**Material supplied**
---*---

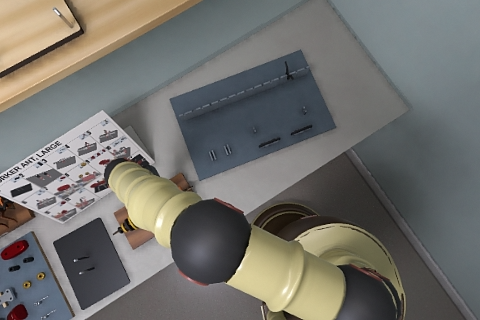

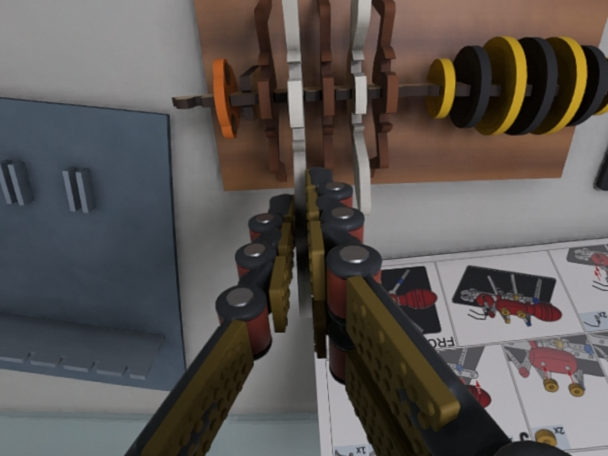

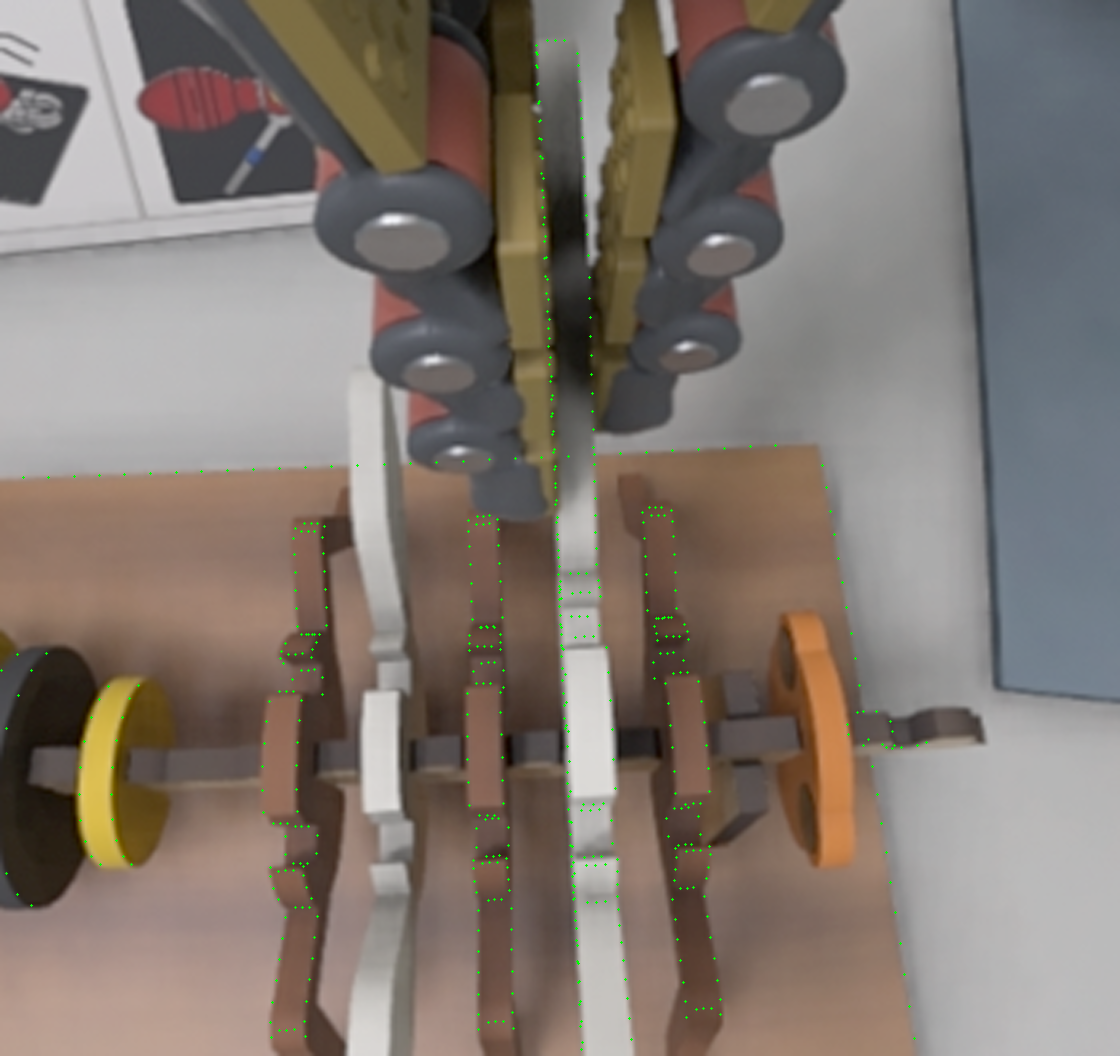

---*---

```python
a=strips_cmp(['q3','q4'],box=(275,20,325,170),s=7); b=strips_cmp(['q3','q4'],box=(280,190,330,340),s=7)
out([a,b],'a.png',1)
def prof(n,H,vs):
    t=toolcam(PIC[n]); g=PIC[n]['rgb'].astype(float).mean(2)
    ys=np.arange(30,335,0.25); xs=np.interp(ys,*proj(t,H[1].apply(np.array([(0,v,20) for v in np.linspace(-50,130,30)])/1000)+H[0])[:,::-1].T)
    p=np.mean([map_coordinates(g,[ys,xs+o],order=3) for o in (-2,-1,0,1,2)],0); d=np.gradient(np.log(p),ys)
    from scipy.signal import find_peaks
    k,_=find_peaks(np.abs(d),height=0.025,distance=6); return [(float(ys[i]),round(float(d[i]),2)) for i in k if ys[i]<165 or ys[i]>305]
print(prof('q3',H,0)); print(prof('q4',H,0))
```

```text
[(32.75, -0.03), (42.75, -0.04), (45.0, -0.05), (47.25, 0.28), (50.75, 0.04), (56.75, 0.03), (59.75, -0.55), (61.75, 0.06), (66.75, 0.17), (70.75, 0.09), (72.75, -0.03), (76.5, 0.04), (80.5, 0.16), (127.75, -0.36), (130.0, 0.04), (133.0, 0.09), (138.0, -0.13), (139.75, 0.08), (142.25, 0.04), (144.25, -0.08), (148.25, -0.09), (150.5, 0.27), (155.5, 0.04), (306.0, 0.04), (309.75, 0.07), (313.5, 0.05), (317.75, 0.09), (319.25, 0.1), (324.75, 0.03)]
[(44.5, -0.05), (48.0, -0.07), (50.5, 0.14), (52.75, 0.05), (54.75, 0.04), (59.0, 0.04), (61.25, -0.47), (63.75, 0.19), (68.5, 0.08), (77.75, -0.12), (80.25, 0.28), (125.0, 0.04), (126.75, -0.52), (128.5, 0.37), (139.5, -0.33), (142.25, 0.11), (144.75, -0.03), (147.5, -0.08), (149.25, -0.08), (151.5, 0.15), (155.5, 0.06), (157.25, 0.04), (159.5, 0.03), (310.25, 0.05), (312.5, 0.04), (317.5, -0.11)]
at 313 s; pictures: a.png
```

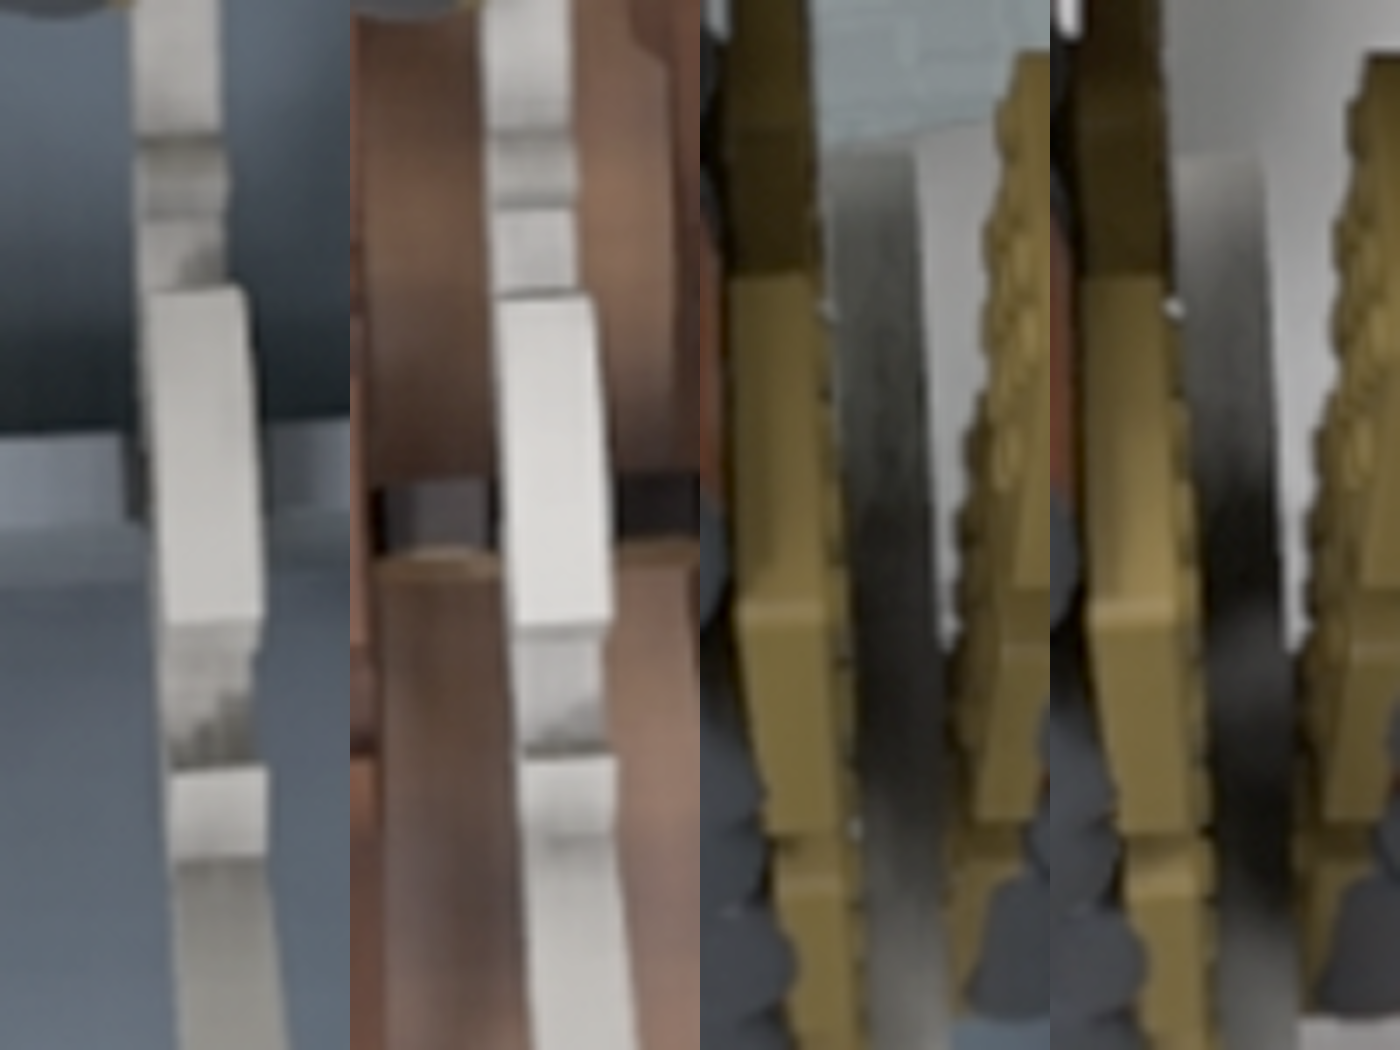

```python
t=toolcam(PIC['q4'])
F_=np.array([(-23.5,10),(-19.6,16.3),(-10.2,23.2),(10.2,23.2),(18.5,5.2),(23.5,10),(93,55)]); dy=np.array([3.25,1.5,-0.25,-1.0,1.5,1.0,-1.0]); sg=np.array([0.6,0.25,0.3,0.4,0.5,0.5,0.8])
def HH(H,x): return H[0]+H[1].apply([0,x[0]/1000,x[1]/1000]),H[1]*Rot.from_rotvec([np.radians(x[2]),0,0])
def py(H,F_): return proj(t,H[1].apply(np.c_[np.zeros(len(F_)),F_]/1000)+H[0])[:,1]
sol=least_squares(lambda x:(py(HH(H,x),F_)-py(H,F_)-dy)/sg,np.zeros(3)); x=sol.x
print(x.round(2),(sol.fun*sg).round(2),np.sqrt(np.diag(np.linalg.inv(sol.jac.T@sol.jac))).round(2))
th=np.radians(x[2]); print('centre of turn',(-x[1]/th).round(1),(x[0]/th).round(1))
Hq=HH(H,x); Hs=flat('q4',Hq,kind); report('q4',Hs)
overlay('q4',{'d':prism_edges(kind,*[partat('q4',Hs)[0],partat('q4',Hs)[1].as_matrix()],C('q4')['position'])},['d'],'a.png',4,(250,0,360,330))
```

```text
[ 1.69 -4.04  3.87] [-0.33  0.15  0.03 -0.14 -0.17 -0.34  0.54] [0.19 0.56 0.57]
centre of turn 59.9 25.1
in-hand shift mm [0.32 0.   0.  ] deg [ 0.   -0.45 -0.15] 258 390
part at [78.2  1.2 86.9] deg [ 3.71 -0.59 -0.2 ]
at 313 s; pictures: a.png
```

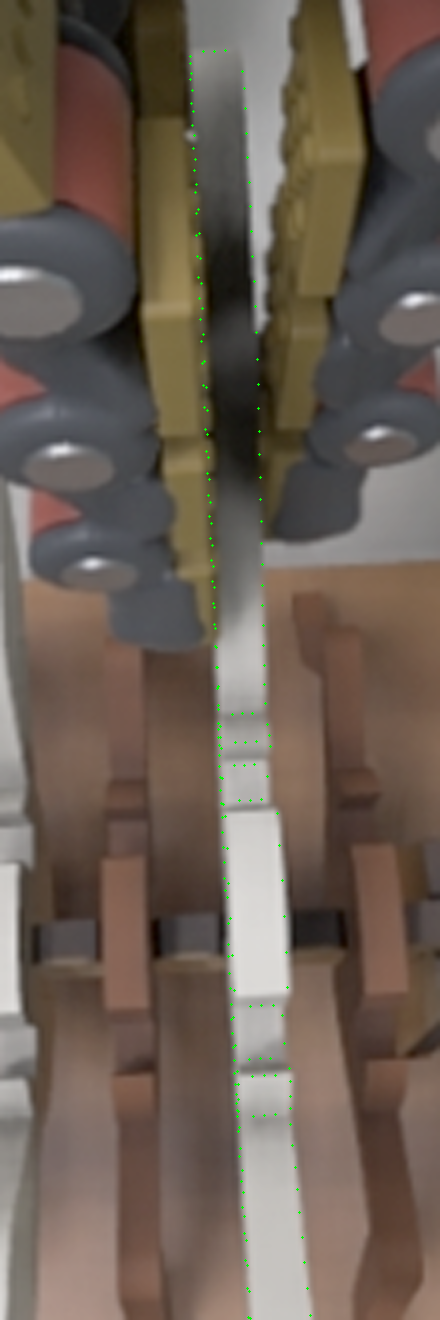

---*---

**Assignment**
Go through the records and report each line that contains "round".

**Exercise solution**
    k,_=find_peaks(np.abs(d),height=0.025,distance=6); return [(float(ys[i]),round(float(d[i]),2)) for i in k if ys[i]<165 or ys[i]>305]
print(x.round(2),(sol.fun*sg).round(2),np.sqrt(np.diag(np.linalg.inv(sol.jac.T@sol.jac))).round(2))
th=np.radians(x[2]); print('centre of turn',(-x[1]/th).round(1),(x[0]/th).round(1))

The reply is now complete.